Она мне нравилась, она только что сказала, что бесконечно любит меня, но на протяжении многих пятилетий я испытывал такое отвращение к концентрационной реальности и к самому себе, что мне и в голову не приходило воспользоваться обстоятельствами, увлечь ее в свои объятия и отвести не знаю уж куда, к себе в спальный корпус например, или в пустой барак, чтобы заняться не знаю уж чем, скажем любовью, или сексуальными работами с раздеванием или без, с пенетрацией или без, или, если все это ей не подходило, чтобы проговорить с ней до самой зари.
Стоило нам оказаться на проспекте, на видном месте под фонарями, как нас заметил и тут же развернулся давешний патрульный джип. Проехав мимо сада, он так никуда особо и не отлучался. К нам обратился громкоговоритель, приказал не двигаться. Минуло немало лет, как у меня отшибло последние рудименты неповиновения. Мы оставались на тротуаре, не произнося ни слова. В нашу сторону чудовищно медленно катила машина. Мне хотелось взять Элиану Хочкисс за руку, чтобы приободрить ее и выказать толику смутной нежности.

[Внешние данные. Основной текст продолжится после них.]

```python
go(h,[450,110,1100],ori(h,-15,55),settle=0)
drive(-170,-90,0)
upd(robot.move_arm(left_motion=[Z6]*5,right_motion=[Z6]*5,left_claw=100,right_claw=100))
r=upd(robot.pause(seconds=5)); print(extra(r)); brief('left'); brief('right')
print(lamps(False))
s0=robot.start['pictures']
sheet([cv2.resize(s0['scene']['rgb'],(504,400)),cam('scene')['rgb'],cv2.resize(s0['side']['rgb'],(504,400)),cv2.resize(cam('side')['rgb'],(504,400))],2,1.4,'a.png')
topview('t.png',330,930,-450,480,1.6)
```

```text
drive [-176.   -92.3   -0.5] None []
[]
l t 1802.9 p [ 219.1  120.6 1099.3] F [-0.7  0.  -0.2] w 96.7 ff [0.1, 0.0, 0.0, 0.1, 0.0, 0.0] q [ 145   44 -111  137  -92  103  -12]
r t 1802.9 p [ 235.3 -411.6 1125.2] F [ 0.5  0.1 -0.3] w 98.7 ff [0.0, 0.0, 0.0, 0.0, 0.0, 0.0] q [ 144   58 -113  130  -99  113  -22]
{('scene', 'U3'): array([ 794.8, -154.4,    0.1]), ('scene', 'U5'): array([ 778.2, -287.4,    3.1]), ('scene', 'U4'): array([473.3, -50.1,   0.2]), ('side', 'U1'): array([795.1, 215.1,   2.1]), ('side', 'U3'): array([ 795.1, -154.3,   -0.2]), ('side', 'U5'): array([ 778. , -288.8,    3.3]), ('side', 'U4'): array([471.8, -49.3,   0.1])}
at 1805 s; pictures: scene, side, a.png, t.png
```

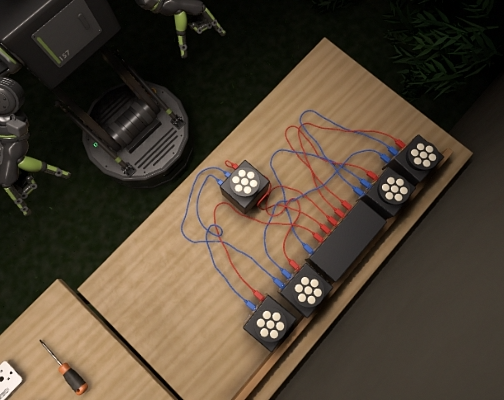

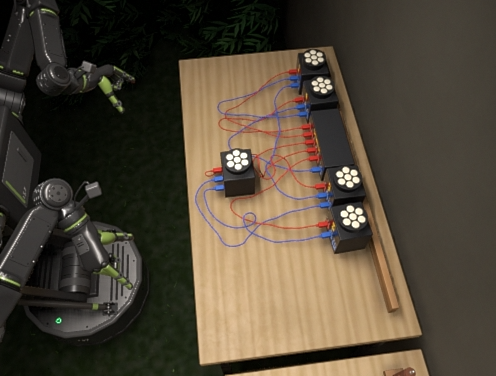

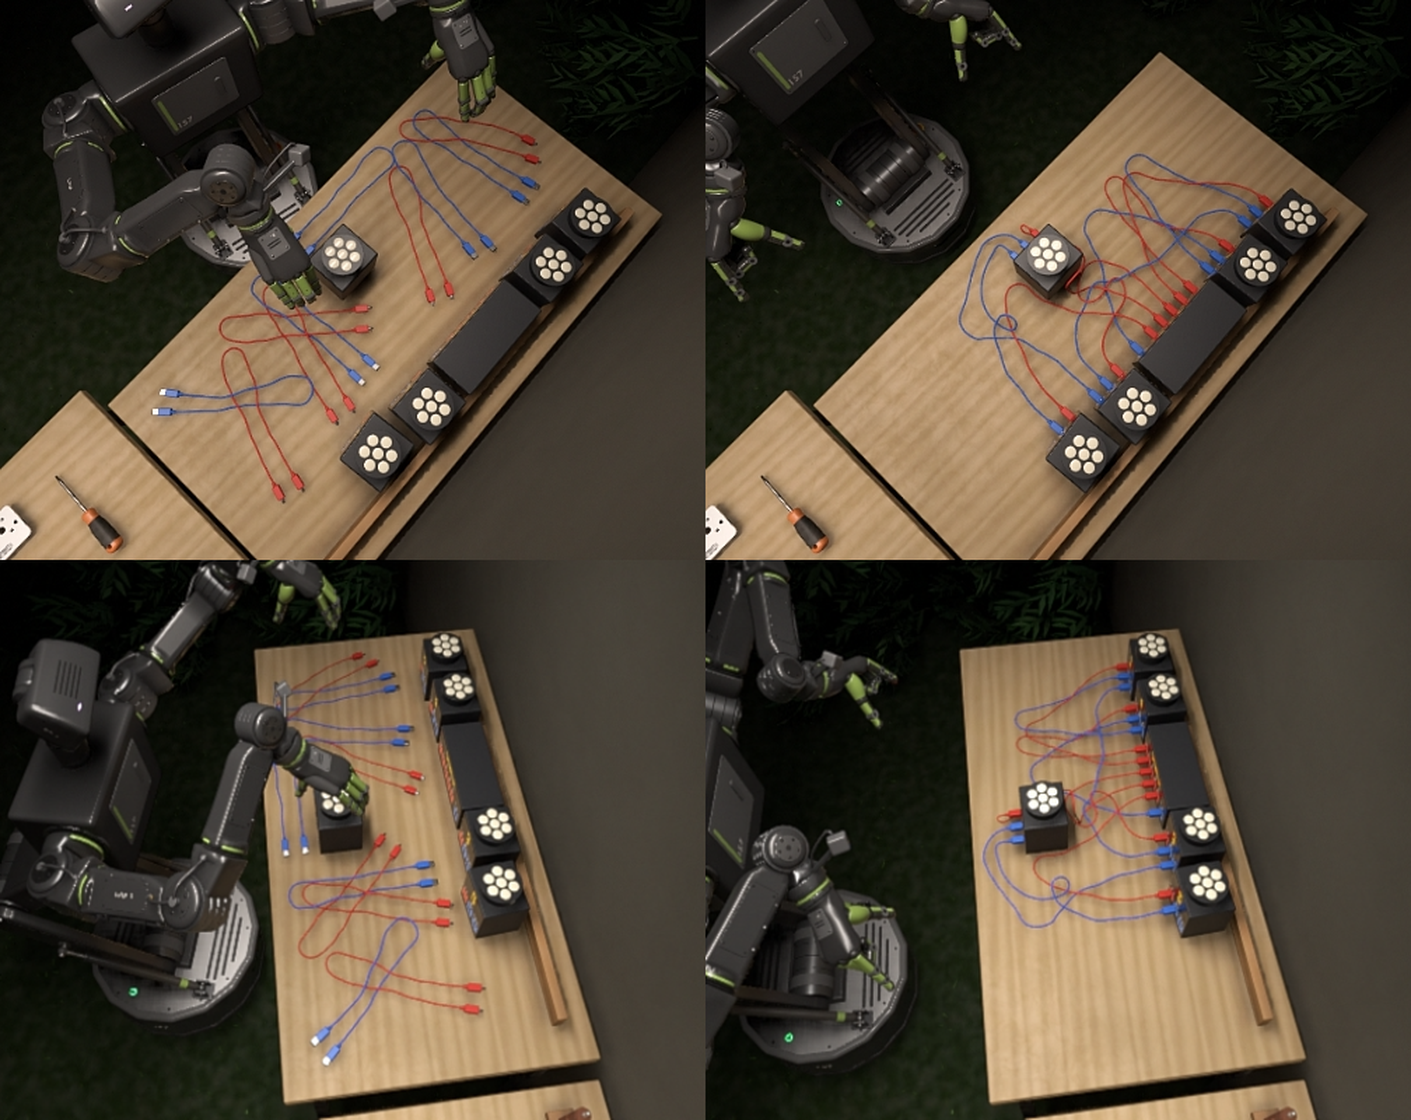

Я и думать не думал заводить ее в какое-либо замкнутое пространство, а вот схватить за руку — да, это пришло мне в голову. Как бы там ни было, я вовремя вспомнил о своем физическом и умственном облике и не допустил даже поползновения к жесту.
Когда тявканье громкоговорителя наконец окончательно закатилось отголосками между зданий, во всем квартале вновь установилось спокойствие. Тишина никогда не бывает в лагере полной, и, в продолжение летних ночей, когда никто не обретает настоящего сна, ее без конца крошат разговоры, но здесь, у самого сада, царил относительный покой. Ровно, без петард, рокотал мотор джипа. Было слышно, как в окрестных бараках перекидываются фразами те, кому никак не заснуть. Повсюду нежно пострекатывали сверчки. Потом из зоны Краук донесся новый шум, мерзопакостный и привычный: какой-то безумец наткнулся на одно из многочисленных заграждений, превращавших лагерь в лабиринт, и сотрясал его, кроя благим матом судьбу и ощерившуюся колючками проволоку.
Джип припарковался вплотную к нам. Вопил безумец. Джип смердел раскаленным металлом, бензином, резиной. Из окошка свесился солдат, помянул комендантский час, истребовал наши закатанные в пластик удостоверения, каковые таркаши по наивности звали паспортами. Элиана Хочкисс протянула свое. После быстрого просмотра его вернули без каких-либо комментариев. Мое кануло во чреве автомобиля.
Радио патруля не переставая издавало потрескивания, перемежаемые помехами и громогласными обрывками шифровок. Никто в джипе не брал микрофон, чтобы поговорить с командным постом. Я вполне смиренно поднял голову к солдату, который обнюхивал мой паспорт. Со мной было все в порядке: душевнобольные и подлежащие освобождению заключенные имели право разгуливать по своему усмотрению безотносительно комендантского часа.
Элиана Хочкисс отступила на два шага. Она дожидалась окончания формальностей со мною.
— Тебя освобождают? — бросил мне водитель.
— Да, — сказал я.
— Скоро?
— Там указано, — сказал я. — Через не то одиннадцать, не то двенадцать дней.
— Будь готов к худшему, — сказал солдат. — У ворот полным-полно швиттов. Они даже не станут ждать, пока ты выйдешь.